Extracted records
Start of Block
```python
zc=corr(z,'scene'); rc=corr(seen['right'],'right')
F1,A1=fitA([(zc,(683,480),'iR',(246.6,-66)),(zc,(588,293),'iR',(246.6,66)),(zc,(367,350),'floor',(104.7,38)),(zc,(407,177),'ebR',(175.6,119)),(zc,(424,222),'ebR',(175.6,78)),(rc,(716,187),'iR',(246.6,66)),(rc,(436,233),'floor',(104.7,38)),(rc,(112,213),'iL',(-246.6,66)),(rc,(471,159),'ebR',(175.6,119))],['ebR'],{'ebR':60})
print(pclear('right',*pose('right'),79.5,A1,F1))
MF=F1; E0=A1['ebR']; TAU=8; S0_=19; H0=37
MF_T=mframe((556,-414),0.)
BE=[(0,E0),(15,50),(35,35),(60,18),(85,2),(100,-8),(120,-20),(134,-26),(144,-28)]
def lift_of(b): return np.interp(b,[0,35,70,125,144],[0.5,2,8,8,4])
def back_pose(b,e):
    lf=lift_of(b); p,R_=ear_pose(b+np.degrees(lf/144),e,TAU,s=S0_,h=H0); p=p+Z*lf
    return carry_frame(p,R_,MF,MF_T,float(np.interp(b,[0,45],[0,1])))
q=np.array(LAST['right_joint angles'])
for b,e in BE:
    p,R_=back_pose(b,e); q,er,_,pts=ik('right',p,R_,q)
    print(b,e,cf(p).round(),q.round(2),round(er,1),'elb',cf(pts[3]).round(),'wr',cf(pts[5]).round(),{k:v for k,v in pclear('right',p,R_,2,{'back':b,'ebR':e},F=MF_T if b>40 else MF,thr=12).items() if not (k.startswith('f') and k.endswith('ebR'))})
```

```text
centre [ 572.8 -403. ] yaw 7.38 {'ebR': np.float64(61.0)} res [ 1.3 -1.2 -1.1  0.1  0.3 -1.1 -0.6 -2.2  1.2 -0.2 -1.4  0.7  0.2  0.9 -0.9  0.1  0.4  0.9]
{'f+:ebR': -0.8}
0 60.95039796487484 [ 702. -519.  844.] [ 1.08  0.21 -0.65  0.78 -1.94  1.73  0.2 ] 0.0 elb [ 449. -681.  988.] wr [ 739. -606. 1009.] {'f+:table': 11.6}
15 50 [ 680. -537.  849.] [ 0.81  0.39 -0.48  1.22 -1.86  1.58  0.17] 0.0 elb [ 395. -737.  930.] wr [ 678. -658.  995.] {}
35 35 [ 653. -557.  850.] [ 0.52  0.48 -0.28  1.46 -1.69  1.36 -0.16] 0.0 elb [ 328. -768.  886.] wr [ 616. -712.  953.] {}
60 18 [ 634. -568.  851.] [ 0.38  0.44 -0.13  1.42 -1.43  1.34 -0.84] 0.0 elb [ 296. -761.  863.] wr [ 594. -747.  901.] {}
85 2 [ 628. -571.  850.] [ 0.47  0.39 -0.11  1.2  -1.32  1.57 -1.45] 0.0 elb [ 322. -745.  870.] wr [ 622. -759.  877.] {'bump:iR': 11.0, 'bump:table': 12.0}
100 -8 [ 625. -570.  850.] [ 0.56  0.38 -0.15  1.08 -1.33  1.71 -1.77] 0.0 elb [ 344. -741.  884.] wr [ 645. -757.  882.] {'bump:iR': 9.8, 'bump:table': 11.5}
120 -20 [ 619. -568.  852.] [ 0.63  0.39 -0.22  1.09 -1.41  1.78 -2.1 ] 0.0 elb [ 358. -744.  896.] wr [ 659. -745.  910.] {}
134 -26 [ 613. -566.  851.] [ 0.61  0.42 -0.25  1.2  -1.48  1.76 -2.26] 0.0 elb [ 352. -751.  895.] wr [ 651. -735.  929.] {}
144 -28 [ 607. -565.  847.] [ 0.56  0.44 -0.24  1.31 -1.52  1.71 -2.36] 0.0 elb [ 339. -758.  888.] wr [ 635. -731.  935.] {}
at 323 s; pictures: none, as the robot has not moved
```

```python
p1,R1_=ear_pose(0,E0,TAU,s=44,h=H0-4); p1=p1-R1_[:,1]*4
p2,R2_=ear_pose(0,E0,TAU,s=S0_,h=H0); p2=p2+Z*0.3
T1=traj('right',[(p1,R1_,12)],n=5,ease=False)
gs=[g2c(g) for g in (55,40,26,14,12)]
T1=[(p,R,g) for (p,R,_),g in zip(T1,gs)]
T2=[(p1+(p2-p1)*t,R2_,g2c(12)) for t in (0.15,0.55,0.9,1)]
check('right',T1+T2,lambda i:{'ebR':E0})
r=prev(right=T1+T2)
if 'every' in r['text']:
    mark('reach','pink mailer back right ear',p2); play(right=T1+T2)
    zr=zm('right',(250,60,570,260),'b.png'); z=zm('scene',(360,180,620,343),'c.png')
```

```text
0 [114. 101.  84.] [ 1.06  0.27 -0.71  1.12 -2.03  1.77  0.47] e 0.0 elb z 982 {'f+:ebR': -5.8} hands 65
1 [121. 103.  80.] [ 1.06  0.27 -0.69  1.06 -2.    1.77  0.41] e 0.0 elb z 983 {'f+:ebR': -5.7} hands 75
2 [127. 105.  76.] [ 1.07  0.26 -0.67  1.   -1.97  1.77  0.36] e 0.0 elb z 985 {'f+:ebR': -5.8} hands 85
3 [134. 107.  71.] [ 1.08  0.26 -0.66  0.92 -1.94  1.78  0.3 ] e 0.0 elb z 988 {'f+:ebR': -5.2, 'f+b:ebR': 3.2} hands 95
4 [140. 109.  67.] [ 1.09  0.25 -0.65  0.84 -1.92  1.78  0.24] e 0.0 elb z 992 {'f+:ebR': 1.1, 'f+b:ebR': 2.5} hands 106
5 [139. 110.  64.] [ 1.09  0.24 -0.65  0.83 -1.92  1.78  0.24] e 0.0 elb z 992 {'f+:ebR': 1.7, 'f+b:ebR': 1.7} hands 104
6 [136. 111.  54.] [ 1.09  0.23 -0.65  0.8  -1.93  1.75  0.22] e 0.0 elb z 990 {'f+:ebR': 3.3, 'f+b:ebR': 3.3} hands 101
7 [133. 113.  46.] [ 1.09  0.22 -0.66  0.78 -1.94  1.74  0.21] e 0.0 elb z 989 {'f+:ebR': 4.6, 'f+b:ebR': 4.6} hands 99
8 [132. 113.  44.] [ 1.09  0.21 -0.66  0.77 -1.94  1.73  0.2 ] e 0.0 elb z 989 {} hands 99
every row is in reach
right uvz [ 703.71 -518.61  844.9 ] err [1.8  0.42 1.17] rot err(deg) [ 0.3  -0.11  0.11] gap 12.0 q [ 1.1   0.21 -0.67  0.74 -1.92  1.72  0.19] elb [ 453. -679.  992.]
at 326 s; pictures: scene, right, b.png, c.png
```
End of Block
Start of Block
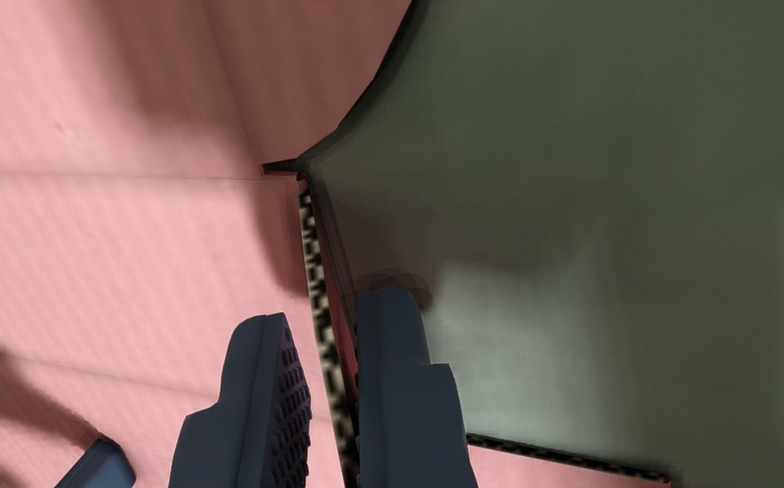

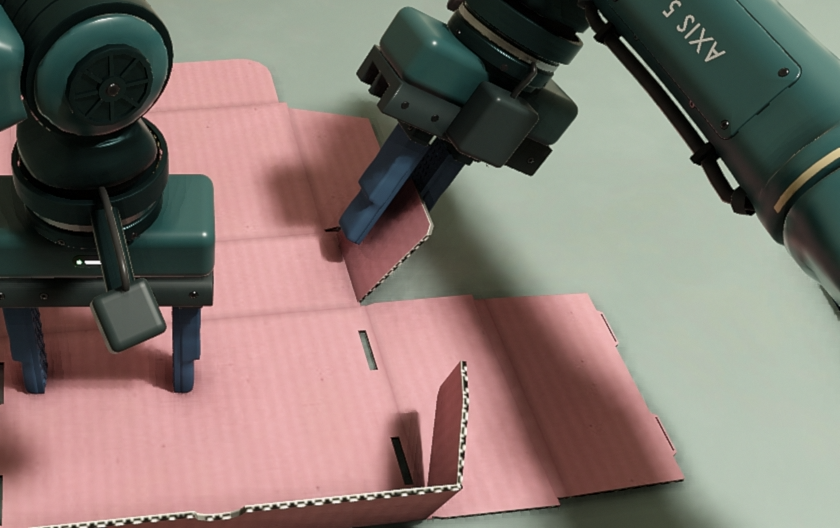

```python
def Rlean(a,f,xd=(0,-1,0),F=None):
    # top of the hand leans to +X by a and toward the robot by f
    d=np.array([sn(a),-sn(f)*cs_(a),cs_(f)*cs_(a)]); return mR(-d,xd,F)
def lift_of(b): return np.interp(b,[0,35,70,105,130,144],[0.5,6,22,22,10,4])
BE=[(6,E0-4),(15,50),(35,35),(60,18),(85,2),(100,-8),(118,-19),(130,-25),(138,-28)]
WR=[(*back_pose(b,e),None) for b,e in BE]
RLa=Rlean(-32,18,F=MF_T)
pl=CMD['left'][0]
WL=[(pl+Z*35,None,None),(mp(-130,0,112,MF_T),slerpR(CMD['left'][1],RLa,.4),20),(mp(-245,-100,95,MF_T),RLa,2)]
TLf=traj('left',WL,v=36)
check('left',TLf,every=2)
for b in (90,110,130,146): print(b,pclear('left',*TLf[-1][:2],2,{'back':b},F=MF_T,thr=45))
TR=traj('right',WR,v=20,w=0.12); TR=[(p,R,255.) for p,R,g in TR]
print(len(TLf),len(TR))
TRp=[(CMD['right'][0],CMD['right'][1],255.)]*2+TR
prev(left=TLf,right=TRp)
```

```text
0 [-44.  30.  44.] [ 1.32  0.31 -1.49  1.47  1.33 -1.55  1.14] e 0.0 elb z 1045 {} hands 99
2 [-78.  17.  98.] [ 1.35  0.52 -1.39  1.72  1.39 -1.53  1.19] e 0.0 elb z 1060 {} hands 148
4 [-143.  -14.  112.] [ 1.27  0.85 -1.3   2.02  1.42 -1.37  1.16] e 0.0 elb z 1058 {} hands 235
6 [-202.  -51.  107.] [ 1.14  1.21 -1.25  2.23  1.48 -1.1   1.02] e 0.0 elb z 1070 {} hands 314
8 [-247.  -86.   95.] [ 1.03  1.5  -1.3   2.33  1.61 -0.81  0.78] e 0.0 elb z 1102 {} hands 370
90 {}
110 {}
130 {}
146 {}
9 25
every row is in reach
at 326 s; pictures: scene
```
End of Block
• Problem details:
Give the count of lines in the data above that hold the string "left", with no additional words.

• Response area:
6